Durante o reinado do Sultão Murad III, o Império Otomano alcançou seu ápice em poder, mas sinais de enfraquecimento também surgiram neste período. Como reação ao governo autoritário de Sokollu Mehmed Pasha, que foi vizir de três sultões e foi assassinado por um louco em 1579, o palácio começou a intervir nos assuntos governamentais de forma sem precedentes. Também foi dito que o palácio respirou, aliviado, com a sua morte. Por exemplo, em 1586, Mesih Mehmed Pasha escreveu seu memorando sobre a troca do secretário-chefe do conselho imperial para o Sultão Murad III. No entanto, após a recusa do sultão, ele resignou.

O sultão reinou, mas não governou. Estas intervenções diminuíram o prestígio da dinastia otomana, e as pessoas começaram a responsabilizar os sultões por todo erro. Por esta razão, foi dito que o Sultão Murad III estava sob a influência das mulheres do palácio, especialmente sua mãe e sua esposa, ou sua comitiva mais próxima. A suavidade e a hesitação de seu temperamento também lançaram as bases para essas afirmações. Os erros de alguns de sua comitiva foram atribuídas ao sultão. Ele tomou conhecimento dessas coisas e expulsou todos de seu lado quando estava prestes a morrer. A rivalidade entre as facções políticas foi atribuída ao sultão.

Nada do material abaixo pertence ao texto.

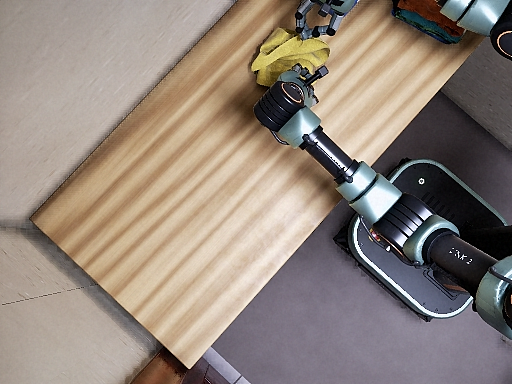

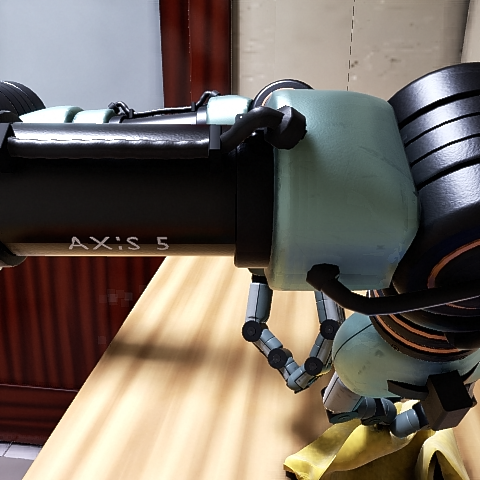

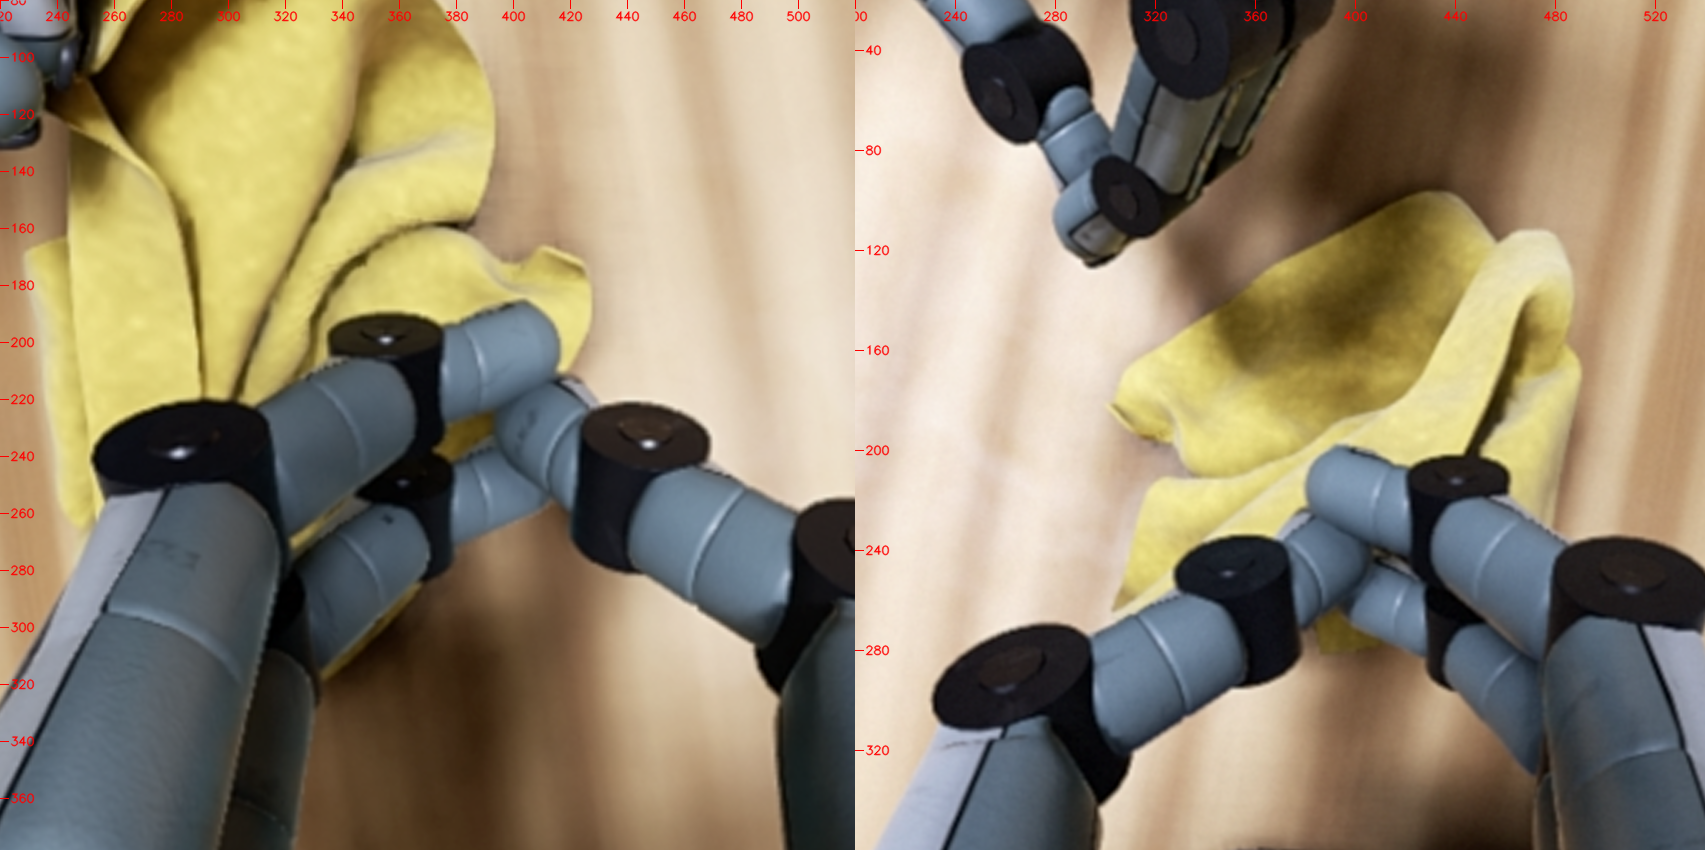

O interior do túmulo do Sultão Murad III, do final do século XVI, próximo à Mesquita de Hagia Sophia, Istambul, Turquia, 5 de setembro de 2019.

Poderosos governadores que permaneceram em seu cargo por muito tempo foram trocados por governadores menos qualificados que eram trocados frequentemente. Depois deste período, poucos grandes homens começaram a ser treinados em todos os campos: gênios militares e burocráticos se tornaram cada vez mais difíceis de serem encontrados. Por causa dos rebeldes conhecidos como Celali, a ordem e a paz pública foram maculadas na Anatólia. Da mesma forma, a agricultura, a indústria e o comércio perderam sua antiga vitalidade. Isso, por sua vez, enfraqueceu o tesouro nacional ao reduzir as receitas fiscais.

O número de janízaros aumentou em 100% e alcançou o número de 26 mil. Os corpos de janízaros ganharam muita importância em relação às outras classes militares durante o reinado de 20 anos do Sultão Murad III. Isto se tornaria muito danoso no futuro. Os soldados que treinavam e ficavam nos quartéis perderam a qualidade e a disciplina e saíram às ruas para lidar com a política.

Os historiadores consideram o ano de 1579, quando Sokollu morreu, como o início do período de estagnação do Império Otomano. No entanto, é mais aceito que este tenha se iniciado com a morte do Sultão Murad III.